Tüketirken dikkatli olunmalı!
Adaçayı ve ekinezyanın kullanımı konusunda şu noktalara dikkat edilmelidir:
- Adaçayı ve ekinezya çayının gün içerisindeki toplam tüketimi iki kupayı geçmemelidir.
- Sıcak çaya eklenen balda “Hidroksimetil furfural” adı verilen zararlı bir bileşik oluştuğu için özellikle boğaz ağrısını gidermek amacıyla adaçayı ve ekinezya bal ile birlikte tüketilmemelidir.
- Adaçayı, kasılmalara ve sütün azalmasına sebep olduğu için hamileler ve emziren kadınlar tarafından kullanılmamalıdır.
- Her iki bitçi çayı da Antidiyabetik, insülin, kan sulandırıcı, immün sistem baskılayıcı, antikonvulsan ve antidepresan ilaçlarla birlikte tüketilmemelidir.

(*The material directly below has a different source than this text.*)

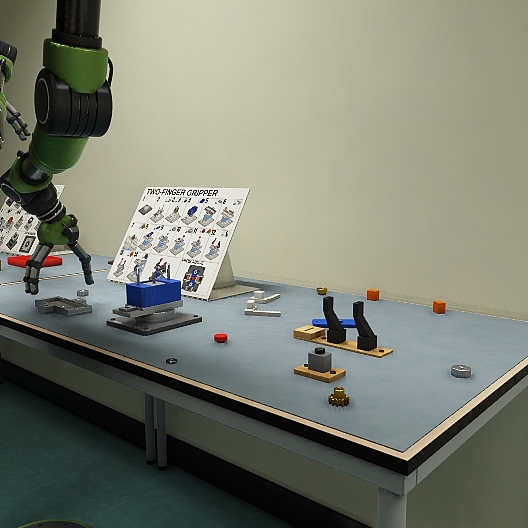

- Pek çok bitki çayı gibi ekinezya ve adaçayı da güvenli kaynaklardan temin edilmelidir. Açıkta satılan bitki çaylarına farklı türde bitkiler karışabilirken; toz, tarım ilacı, ağır metal gibi maddeler de içerebilir. Özellikle aflatoksin adı verilen ve açıkta satılan çaylarda oluşabilen zehirli bileşik, karaciğer kanseri oluşumuna neden olabilmektedir.